People expecting AMD to be sandbagging and get >>35% avg ST and >>40% avg MT uplift at stock to beat raptor lake are setting themselves up for disappointment. 7950X and 13900K look like they will be nigh indistinguishable both in terms of power and performance, 5-10% either way on all metrics (my guess is 13900K faster but with slightly worse efficiency). Fanboys will buy what their favorite company and claim the other solution is doggerel, everyone else should flip a coin or look at platform features (like longevity and AVX512 which is why I will look at 7950X most closely).
It’s wonderful that after Krzanich years of stagnation we have 2 fierce competitors and 2 good solutions.
Chipset bandwidth and features are actually what I am probably going to look at closely this time.
A lot of people don't look at those factors, but if you have more than just a simple setup like one m.2 and kb/mouse, it can make a difference.
The Z490 I have is miserable in this regard due to the DMI 3.0 x4 lanes to the chipset. A DMI 3.0 lane is basically like a PCIe 3.0 lane, bandwidth is ever so slightly faster on DMI but call it the same. Everything off the chipset, comes down to that interface.
Z590 was far better, with DMI 4.0 x4 (twice the bandwidth) and Z690 expanded to DMI 4.0 x8. From that perspective Z590 had basically the same bandwidth capability to the chipset as AMDs X570, which uses PCIe 4 x4 to its chipset, while the Z690 has significantly greater bandwidth (twice as much) by using twice as many lanes.

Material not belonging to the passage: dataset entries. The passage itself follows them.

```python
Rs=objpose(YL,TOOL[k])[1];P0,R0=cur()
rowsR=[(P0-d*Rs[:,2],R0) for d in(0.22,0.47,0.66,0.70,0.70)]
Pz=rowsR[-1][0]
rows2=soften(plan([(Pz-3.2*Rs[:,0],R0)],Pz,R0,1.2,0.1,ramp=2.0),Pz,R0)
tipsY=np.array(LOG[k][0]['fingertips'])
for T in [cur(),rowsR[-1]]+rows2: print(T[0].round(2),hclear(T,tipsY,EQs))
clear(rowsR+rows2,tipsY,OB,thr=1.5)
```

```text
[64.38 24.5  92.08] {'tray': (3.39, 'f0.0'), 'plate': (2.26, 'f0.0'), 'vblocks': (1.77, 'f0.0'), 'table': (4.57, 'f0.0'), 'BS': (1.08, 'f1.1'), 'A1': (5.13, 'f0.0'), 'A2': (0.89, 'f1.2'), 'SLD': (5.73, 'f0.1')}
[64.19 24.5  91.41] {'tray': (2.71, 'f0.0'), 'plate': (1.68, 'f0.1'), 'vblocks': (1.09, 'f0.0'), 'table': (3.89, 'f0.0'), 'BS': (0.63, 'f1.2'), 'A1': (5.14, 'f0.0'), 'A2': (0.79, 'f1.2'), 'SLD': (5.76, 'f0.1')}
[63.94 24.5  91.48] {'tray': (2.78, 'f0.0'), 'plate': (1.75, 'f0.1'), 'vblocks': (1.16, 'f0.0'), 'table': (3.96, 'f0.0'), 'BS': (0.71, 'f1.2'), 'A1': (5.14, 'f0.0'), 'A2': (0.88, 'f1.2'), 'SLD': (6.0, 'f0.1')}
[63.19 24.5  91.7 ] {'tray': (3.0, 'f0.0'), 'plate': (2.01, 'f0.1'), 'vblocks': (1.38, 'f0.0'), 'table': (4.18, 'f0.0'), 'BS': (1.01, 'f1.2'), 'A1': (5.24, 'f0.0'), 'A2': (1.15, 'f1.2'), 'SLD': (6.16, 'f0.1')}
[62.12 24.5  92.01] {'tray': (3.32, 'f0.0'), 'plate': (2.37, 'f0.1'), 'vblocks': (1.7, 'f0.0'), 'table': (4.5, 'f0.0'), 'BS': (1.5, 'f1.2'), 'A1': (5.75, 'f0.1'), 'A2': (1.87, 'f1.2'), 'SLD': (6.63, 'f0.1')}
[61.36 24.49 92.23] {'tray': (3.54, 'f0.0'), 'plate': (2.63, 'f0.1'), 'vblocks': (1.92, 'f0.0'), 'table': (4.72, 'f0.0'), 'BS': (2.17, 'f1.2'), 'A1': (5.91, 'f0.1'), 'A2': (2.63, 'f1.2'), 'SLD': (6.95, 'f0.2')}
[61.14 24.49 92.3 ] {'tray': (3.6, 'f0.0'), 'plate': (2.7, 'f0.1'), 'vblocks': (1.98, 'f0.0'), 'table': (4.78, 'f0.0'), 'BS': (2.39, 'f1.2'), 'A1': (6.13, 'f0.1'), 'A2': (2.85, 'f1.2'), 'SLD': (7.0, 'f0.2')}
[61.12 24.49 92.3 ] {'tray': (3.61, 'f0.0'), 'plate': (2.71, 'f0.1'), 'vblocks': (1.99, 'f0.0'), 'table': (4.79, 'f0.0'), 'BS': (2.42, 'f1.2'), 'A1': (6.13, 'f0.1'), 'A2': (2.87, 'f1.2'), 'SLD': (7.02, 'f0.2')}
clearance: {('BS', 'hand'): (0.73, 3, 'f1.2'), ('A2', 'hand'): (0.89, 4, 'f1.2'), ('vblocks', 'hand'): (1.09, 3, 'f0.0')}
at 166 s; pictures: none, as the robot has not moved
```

From what I can tell, Zen 4 will have PCIe 5 x4 to the X670 which matches the Z690's DMI 4.0 x8. On X670E, they may have PCIe 5.0 x4 to each of its two chipsets, but that isn't certain. Zen 4 has 24 PCIe 5.0 lanes, so 16 are used for GPU, and if you have two chipsets than presumably the other 8 are used on the two chipsets - so no PCIe 5.0 x4 off the CPU to an m.2 slot, it's going to be shared.
Alder Lake has 16 PCIe 5.0 lanes, 4 PCIe 4.0 lanes off the CPU, plus 8 DMI 4.0 lanes - this is equivalent to having 16 PCIe 5.0 and 12 PCIe 4.0 lanes.
I am hoping that the Z790 bumps DMI up to 5.0 and keeps 8 lanes to the chipset. If it does that, then a Z790 will be superior to an X670E.
At the risk of ticking off a certain group of people, I should probably point out that the AMD B550 is one of the worst at this now. That chipset is still on a PCIe 3.0 x4 link to the CPU. Regardless of what you can connect to the board, it's all going to get packed into that interface, and that sucks. It's exactly like having a Z170 from many years ago.
The Intel B660M is actually a DMI 4.0 x4 interface to the chipset - same as an X570, and way way better for supporting PCIe 4 x4 m.2 and multiple USB 3.2 v2 and v2x2 off that shipset.